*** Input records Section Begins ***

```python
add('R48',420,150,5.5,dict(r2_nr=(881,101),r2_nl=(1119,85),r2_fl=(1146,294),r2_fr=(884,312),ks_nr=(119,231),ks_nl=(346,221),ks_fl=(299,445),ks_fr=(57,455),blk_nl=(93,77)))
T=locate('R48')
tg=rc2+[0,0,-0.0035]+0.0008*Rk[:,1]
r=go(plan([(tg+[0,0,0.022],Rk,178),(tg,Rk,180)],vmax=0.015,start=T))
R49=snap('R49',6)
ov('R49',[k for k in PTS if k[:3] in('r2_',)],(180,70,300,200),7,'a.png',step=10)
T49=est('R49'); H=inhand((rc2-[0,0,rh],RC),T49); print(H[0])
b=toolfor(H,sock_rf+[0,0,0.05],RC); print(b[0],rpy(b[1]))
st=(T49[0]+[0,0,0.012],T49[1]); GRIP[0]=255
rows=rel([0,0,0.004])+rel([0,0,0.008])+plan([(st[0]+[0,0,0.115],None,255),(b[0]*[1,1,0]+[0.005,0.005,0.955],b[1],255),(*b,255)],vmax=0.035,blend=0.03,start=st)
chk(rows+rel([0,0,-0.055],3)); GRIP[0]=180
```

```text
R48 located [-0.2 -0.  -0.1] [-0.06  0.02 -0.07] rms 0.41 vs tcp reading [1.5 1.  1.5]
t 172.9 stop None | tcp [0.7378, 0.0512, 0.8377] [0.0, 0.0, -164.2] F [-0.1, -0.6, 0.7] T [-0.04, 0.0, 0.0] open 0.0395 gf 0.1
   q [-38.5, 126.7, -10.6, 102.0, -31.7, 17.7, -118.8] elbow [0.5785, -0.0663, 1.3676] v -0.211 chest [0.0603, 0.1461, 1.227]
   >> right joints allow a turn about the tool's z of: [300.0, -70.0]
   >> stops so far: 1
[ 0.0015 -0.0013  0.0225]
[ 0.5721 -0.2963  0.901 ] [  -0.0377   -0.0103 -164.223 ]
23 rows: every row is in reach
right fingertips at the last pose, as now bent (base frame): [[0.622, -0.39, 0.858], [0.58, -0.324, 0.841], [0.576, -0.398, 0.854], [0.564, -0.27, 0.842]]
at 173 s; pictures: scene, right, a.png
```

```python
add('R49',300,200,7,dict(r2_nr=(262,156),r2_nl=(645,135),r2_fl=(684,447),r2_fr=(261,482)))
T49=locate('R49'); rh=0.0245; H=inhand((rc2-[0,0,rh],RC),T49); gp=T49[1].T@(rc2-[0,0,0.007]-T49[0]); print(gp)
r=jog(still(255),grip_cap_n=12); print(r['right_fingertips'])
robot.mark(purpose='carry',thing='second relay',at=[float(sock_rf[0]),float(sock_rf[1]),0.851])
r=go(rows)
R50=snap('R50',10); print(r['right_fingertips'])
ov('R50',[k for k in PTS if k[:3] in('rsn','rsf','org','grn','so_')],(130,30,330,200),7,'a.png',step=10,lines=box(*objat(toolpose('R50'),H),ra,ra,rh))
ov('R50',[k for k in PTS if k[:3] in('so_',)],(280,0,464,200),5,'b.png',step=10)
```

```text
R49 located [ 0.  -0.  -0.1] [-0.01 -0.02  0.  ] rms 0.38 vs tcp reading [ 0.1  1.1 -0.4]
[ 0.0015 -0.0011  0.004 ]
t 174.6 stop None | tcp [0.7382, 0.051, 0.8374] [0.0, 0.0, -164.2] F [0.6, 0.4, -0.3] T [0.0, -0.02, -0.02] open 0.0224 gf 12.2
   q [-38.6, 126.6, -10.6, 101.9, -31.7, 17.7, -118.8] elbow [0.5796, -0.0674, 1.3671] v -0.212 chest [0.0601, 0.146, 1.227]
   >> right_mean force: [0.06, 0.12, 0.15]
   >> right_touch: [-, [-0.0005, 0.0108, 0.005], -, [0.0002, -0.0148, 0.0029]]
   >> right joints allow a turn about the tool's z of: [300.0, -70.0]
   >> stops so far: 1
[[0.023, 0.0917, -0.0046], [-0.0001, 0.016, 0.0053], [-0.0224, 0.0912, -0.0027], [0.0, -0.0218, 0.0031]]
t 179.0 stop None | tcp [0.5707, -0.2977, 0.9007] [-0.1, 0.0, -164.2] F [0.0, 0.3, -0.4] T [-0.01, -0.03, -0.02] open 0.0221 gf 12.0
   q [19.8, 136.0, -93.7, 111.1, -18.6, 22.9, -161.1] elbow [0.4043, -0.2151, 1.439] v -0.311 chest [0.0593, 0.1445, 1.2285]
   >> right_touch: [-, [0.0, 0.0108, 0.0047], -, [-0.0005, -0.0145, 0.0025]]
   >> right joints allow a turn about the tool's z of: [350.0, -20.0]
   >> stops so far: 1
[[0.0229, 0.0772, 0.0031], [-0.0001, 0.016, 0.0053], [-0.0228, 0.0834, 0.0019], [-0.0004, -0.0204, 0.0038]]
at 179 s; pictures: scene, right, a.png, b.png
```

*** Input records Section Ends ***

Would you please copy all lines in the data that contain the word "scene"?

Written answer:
at 173 s; pictures: scene, right, a.png
at 179 s; pictures: scene, right, a.png, b.png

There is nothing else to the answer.